Yes, those jerks who achieve success in the marketplace after being judged on their merit sure do overinflate their talents. GOD HOW I HATE IT when people assume that many  reviews, good sales, and generally positive reactions are taken to mean they are good at what they do.
See also: the fact that "Twilight" (which I think sold 'a bunch' of books) was deemed trash by writers like Stephen King -- a member of the old guard who want to bar the door -- was also deemed more complex than Hemingway novels. (Source).  

While artistic merit, like beauty, is in the eye of the beholder, 'talent' can be measured somewhat objectively, and selling a bunch of books is one way. True: advertising helps, and there are other factors, but it's hard to sell a lot of a terrible thing.  Put more simply: If you have sold a lot of books, and you take that to mean you are talented, you may be on to something. Sales and talent are not necessarily directly related, but they are not unrelated, either.

The craft of writing isn’t something you automatically ‘get’ fresh out of the gate. It comes with practice. An Eye for MurderMy fourth book, AN EYE FOR MURDER, was the first of my books to be published, and I still have the other manuscripts in a drawer. Why? I needed to learn the craft of writing fiction. For example, a writer needs to learn narrative and dialogue, how to create suspense, build a believable setting, perfect the choice of language, use point of view correctly. We learn over time.
This is about where I lost it. What is to 'get' about writing? 

TELL. 
A. 
STORY
Rules about writing exist for a reason, but that reason is not "to make you follow them." Rules about writing exist for the same reason we tell our kids not to eat pizza for breakfast: you must learn the rules -- things that make books intelligible, plots flow, words have meaning -- before you can intelligently decide not to follow them. This is Ezra Pound's philosophy, and mine: Once you know what the rules are and how to follow them, you can ignore them if you want.

How do you learn rules? By trying things out. I learned the rules of evidence primarily by using them in court. That's how all lawyers learn them, including my evidence professor, who's now a U.S. Attorney. We read them in books and know them, more or less but then we try them in practice.  So you learn rules by writing and trying different stuff out and seeing what works and what doesn't-- for you and your prose and your (hopefully you have them) readers.
So how do you know what works? 

Well, first, do you like it? If so, it works at least a little. 

Then run it by other people. Do they like it? Seems like you're on a roll. 

Now, you could run it by other people in a reading group or your family or a paid editor or an agent, etc. -- or you could publish it and see what people think.  That is the revolution that indie publishing allowed: I am no longer bound to write only what some person on Madison Avenue with a BA in Romance Literature thinks might sell to people in a mall bookstore.  I can instead write something that I think will sell, and then test that theory.
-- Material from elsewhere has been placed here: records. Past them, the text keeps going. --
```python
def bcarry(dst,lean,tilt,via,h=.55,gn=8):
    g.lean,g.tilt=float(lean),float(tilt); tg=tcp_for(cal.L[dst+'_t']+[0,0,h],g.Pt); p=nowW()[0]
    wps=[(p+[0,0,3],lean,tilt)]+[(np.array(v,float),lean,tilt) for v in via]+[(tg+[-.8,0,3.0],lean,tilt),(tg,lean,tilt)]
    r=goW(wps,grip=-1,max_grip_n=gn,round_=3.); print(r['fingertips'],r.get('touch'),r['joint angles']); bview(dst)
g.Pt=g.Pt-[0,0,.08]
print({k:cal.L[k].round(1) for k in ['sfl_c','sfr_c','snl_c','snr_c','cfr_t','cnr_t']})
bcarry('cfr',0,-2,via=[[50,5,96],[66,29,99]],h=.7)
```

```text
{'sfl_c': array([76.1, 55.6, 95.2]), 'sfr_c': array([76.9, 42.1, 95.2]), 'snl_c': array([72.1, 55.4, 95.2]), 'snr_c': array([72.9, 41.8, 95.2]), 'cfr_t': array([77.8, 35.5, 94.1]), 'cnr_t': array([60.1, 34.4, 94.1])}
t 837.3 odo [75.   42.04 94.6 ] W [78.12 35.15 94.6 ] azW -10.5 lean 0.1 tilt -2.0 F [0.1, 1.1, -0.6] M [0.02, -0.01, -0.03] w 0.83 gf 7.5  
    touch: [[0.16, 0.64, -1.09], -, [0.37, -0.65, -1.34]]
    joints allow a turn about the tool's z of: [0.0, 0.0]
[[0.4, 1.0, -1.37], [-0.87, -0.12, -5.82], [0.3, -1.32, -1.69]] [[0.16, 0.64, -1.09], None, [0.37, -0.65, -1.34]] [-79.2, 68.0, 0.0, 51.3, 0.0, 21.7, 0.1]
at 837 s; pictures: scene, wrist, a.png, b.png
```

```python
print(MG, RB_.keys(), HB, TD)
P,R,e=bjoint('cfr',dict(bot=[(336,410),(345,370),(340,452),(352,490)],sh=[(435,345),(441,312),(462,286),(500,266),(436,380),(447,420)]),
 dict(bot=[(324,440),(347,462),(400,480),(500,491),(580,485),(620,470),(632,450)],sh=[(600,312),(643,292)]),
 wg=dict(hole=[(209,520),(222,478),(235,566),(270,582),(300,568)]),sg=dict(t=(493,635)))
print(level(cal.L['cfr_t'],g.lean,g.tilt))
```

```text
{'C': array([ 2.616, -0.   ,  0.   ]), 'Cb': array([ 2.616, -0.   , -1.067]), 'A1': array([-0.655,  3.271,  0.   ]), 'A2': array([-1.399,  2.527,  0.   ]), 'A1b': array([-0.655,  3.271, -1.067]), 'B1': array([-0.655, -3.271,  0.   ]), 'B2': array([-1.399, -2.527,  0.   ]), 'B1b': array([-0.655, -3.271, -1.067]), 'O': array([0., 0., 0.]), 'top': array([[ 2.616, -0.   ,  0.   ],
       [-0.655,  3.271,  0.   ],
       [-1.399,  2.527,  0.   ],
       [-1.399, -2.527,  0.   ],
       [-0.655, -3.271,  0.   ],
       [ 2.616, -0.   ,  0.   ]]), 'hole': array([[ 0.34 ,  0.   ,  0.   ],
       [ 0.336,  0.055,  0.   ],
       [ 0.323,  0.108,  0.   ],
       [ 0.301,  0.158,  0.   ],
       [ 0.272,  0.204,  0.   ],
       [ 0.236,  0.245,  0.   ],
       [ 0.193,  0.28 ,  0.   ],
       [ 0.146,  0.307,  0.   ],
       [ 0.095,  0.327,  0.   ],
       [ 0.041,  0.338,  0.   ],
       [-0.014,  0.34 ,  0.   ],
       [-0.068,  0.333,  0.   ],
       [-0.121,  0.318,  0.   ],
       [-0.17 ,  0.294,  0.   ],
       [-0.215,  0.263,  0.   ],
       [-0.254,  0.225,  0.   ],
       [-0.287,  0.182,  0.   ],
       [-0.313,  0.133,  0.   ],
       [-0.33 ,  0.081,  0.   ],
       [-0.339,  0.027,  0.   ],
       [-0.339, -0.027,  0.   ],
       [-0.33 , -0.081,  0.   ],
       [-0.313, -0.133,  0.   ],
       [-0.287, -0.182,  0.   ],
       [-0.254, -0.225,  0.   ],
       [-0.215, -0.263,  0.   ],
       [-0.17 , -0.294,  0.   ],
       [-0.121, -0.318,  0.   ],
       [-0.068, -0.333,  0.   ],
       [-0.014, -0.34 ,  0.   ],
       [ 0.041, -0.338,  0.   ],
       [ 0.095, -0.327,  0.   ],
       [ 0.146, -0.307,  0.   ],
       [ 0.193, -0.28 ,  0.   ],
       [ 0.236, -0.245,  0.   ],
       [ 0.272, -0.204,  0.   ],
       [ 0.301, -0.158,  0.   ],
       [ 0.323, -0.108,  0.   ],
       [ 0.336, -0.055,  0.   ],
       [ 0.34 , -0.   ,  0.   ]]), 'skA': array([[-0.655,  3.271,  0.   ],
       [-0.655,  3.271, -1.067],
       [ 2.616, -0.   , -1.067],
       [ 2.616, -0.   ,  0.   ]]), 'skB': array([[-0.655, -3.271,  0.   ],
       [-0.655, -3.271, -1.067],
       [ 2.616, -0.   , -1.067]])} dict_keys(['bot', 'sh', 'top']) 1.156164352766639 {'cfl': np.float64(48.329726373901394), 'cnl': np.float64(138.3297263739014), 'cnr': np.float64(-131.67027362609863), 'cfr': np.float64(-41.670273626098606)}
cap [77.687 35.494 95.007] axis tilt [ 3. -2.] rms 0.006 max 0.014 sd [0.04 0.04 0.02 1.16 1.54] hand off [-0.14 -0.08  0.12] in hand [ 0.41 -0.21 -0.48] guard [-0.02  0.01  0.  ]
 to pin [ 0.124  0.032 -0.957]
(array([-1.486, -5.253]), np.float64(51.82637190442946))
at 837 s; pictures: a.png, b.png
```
Imagine if any other good for sale worked like publishing.  Imagine if the guy who invented Popsicles (I recently read about this so it's on my mind) had to first submit his Popsicle idea to a bunch of Popsicle editors and agents:

Dear Agent P:
  I am a manufacturer of frozen goods in the Midwest, and I have this idea...

[SIXTEEN MONTHS LATER]
Dear Mr. Sicle:
  We're sorry, but your idea for delicious frozen treats on a stick did not meet our needs right now. We wish you the best of luck in your future endeavors, and are returning your sample in the attached ziploc baggie. Sorry it melted!

Only in publishing does the idea exist that submitting your product to an arbitrary, unknown, unaccountable reviewing board is necessary to obtain approval for sale.  (Well, that and pharmaceuticals.)  And that is because in the past, the means of production of books were controlled by that Star Chamber in New York and by bookstores.  When I first started indie publishing I investigated how I could get my book into an actual bookstore, and learned that for hte most part, I couldn't.  Why? Because publishers locked up the market (as they tried to shut down Amazon anyway, only to get slapped by antitrust laws.)  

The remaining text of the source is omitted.